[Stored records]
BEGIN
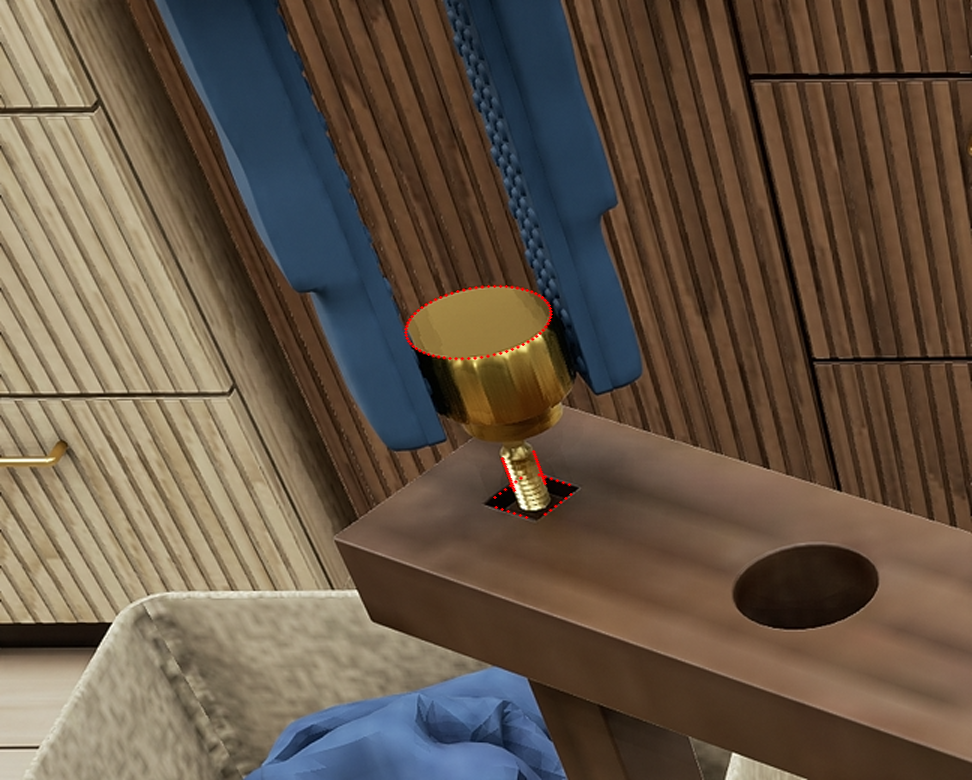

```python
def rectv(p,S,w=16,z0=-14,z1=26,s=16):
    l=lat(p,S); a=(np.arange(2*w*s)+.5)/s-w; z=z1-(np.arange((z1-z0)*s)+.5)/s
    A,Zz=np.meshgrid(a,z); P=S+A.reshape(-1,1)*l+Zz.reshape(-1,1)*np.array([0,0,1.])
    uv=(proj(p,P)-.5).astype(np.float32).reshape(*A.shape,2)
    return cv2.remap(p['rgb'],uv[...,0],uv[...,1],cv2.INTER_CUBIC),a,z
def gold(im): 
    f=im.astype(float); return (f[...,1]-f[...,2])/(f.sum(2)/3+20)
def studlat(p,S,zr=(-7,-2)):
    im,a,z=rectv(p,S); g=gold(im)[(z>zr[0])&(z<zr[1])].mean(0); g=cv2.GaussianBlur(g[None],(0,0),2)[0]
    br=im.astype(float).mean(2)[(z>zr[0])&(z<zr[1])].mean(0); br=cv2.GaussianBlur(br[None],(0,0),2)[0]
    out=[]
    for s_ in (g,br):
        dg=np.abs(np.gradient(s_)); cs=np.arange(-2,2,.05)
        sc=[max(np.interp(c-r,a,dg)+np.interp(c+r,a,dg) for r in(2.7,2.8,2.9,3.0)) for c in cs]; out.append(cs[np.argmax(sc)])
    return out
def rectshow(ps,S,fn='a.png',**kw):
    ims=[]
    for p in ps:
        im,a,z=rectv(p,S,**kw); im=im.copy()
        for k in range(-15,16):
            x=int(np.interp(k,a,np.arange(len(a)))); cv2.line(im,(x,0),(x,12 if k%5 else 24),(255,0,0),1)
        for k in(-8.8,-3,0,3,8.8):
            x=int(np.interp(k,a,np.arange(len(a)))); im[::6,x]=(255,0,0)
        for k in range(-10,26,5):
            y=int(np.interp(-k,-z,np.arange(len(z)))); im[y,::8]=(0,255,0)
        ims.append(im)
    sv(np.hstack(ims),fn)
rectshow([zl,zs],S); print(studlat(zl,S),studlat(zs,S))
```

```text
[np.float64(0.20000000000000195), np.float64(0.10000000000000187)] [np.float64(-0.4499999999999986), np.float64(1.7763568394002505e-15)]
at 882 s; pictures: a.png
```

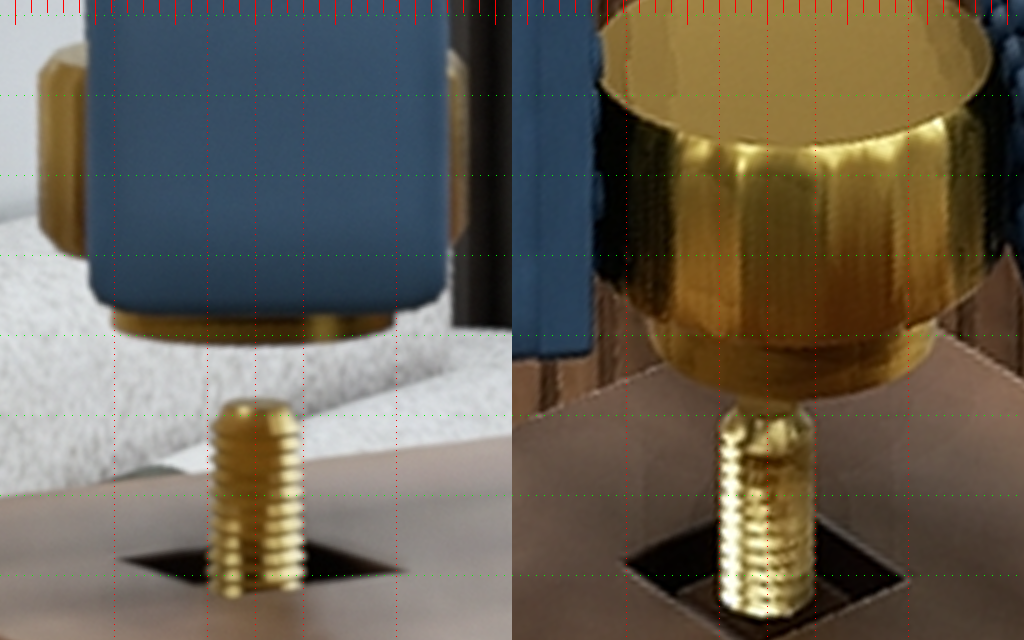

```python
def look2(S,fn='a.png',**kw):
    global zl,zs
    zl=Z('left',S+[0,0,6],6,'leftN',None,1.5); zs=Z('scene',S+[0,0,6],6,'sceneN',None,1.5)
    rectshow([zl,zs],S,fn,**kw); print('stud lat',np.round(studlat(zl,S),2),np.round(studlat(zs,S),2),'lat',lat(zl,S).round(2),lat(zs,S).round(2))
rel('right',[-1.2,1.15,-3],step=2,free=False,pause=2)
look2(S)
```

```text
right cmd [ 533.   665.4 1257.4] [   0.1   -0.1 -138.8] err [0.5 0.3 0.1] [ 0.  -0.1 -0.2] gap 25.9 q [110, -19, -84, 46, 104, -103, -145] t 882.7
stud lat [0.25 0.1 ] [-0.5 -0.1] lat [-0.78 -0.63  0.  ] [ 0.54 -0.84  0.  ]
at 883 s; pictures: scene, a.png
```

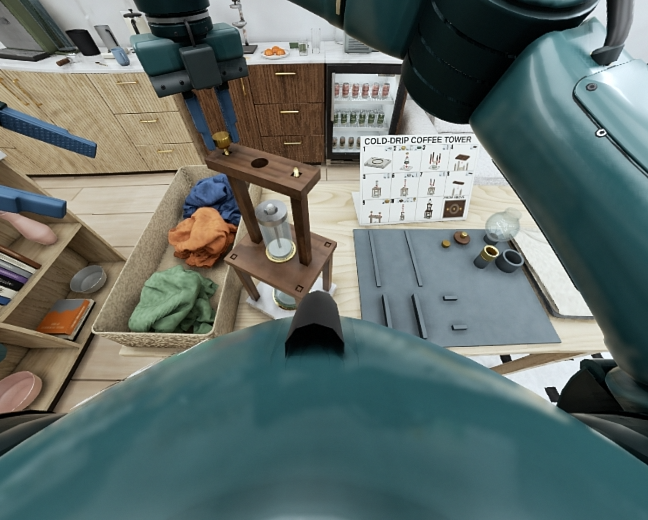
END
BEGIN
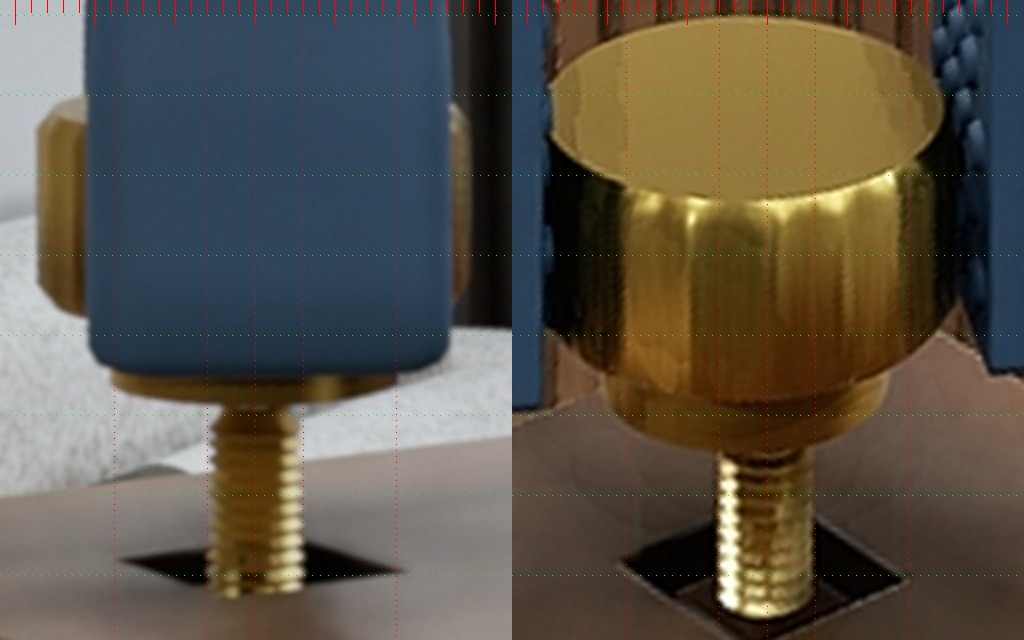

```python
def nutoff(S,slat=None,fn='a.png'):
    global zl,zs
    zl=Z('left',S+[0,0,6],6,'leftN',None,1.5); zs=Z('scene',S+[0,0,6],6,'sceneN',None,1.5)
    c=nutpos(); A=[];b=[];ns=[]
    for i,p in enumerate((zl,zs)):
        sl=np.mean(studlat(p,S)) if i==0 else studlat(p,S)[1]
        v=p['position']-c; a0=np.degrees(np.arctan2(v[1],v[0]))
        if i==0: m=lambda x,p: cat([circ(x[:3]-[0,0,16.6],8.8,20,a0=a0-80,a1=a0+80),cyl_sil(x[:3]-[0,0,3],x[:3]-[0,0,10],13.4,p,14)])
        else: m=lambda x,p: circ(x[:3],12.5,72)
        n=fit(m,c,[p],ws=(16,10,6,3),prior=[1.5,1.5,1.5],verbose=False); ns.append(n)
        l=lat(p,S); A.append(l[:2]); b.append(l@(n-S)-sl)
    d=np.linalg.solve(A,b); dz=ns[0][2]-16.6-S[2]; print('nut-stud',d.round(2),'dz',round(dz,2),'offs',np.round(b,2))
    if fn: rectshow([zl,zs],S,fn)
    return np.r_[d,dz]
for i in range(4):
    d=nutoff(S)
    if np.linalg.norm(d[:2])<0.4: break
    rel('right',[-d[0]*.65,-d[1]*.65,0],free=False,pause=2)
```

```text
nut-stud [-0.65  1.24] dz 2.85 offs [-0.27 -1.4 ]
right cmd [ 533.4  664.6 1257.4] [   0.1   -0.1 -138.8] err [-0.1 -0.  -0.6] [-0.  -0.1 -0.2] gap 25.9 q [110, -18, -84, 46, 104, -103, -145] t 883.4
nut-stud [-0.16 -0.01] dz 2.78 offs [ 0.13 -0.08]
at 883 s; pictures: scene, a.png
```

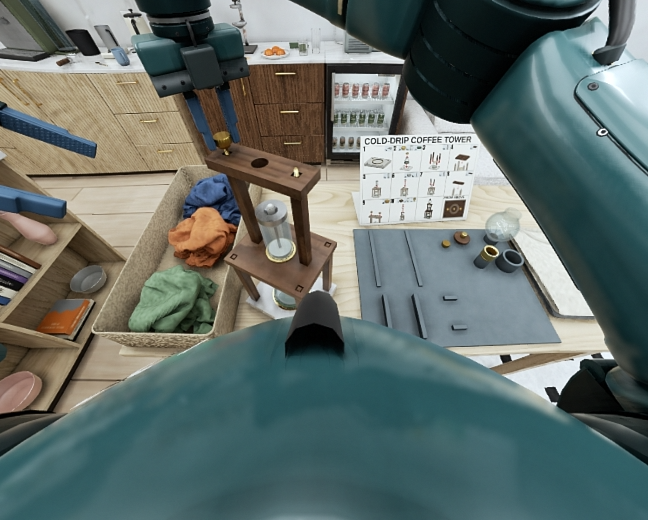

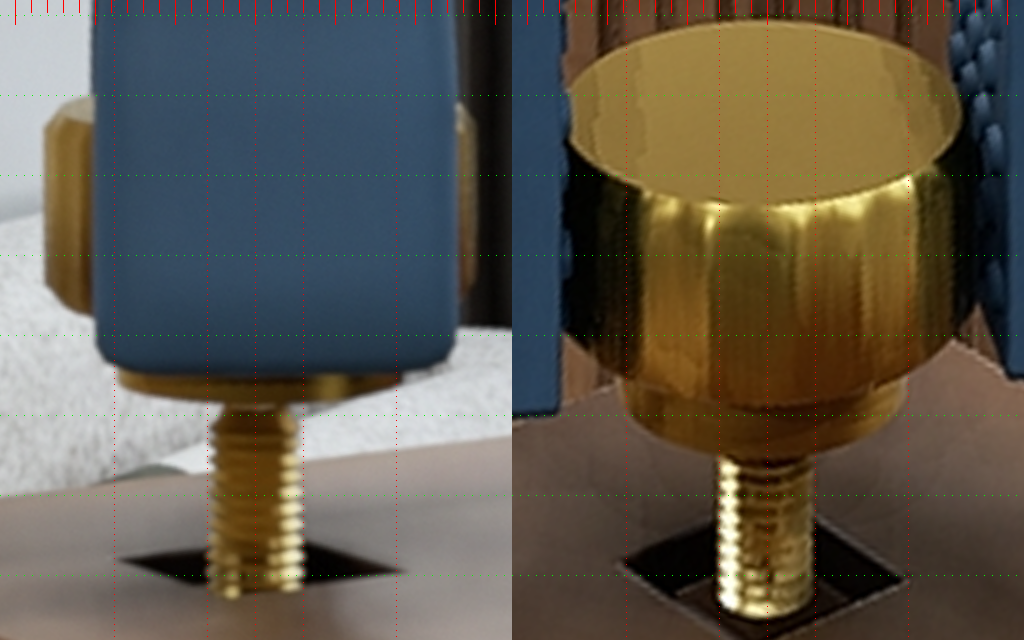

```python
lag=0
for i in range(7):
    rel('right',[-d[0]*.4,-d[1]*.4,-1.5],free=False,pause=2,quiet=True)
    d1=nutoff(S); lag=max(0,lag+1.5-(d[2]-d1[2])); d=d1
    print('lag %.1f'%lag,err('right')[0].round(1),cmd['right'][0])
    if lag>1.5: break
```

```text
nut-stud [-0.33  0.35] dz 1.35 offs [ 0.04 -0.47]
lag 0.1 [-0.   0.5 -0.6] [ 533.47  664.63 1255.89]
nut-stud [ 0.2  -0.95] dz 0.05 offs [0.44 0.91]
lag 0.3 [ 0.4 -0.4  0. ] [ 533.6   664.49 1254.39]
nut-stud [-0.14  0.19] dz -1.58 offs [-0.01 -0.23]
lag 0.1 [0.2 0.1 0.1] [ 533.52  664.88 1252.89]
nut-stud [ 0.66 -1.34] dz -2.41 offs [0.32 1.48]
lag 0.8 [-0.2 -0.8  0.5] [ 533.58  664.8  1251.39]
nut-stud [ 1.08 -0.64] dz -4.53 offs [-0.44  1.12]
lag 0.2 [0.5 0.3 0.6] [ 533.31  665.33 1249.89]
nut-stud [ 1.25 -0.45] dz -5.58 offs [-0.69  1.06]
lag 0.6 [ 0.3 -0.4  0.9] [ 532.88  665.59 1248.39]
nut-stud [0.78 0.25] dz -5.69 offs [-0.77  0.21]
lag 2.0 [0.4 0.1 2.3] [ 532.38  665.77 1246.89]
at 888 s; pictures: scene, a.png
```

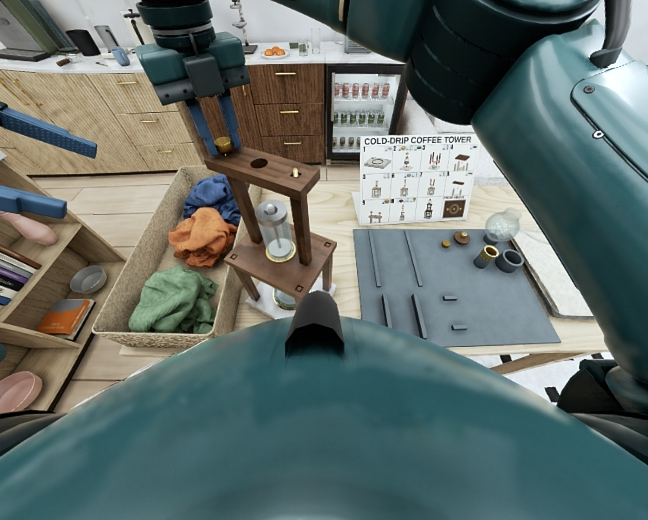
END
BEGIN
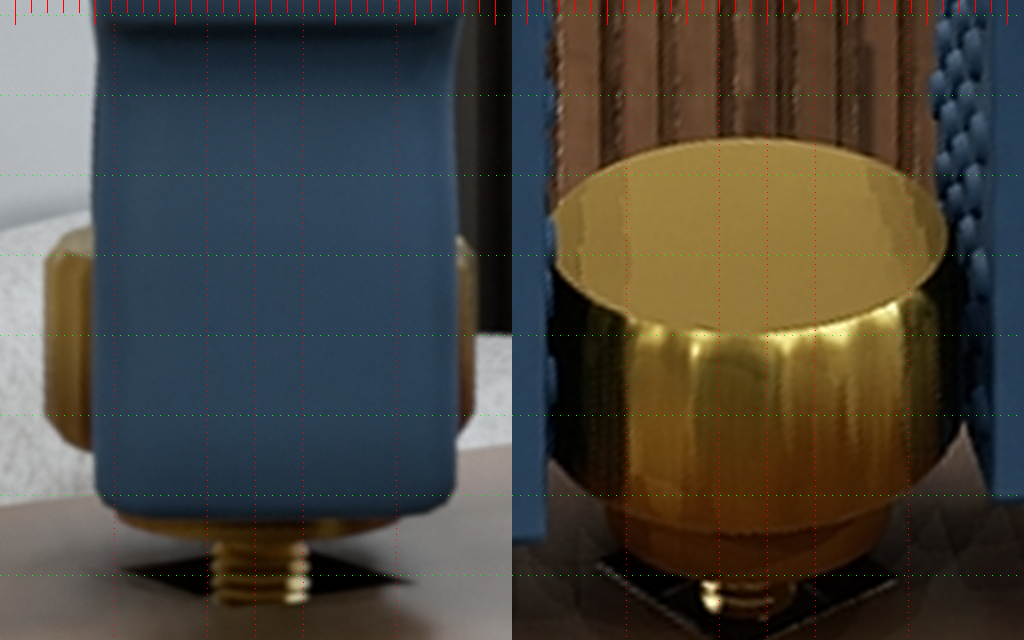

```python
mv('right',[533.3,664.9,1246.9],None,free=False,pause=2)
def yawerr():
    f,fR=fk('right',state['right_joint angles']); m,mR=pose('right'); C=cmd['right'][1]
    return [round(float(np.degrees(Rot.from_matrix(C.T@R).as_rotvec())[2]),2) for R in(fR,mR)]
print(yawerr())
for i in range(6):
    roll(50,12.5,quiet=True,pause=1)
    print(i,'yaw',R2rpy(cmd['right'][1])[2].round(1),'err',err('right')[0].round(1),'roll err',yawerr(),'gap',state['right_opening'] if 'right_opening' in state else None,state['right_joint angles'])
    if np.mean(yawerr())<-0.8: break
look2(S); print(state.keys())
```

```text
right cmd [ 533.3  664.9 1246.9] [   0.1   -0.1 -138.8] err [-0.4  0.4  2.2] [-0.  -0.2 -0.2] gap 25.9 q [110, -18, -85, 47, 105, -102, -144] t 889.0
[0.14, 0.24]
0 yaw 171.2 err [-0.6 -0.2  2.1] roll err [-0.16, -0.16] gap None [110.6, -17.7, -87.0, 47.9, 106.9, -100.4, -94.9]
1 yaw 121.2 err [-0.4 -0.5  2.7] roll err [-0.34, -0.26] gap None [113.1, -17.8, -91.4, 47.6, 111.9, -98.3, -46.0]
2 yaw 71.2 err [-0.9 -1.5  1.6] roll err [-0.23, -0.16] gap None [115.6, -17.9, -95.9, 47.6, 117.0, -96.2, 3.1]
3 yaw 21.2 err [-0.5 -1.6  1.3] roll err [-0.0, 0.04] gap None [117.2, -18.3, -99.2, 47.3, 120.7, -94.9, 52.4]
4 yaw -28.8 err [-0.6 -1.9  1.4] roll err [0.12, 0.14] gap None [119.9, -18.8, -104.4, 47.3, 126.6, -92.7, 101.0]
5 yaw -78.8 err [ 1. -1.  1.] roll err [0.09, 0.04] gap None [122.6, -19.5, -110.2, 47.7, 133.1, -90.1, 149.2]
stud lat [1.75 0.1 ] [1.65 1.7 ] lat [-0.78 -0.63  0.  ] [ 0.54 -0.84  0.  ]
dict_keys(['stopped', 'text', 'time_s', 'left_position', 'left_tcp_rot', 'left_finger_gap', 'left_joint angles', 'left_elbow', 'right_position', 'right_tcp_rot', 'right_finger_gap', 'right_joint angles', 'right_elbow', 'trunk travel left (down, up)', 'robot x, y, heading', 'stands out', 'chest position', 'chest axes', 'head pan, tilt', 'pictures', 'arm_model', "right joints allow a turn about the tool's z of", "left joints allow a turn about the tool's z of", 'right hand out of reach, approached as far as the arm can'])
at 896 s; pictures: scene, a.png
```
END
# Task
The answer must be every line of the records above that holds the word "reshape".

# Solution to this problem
    A,Zz=np.meshgrid(a,z); P=S+A.reshape(-1,1)*l+Zz.reshape(-1,1)*np.array([0,0,1.])
    uv=(proj(p,P)-.5).astype(np.float32).reshape(*A.shape,2)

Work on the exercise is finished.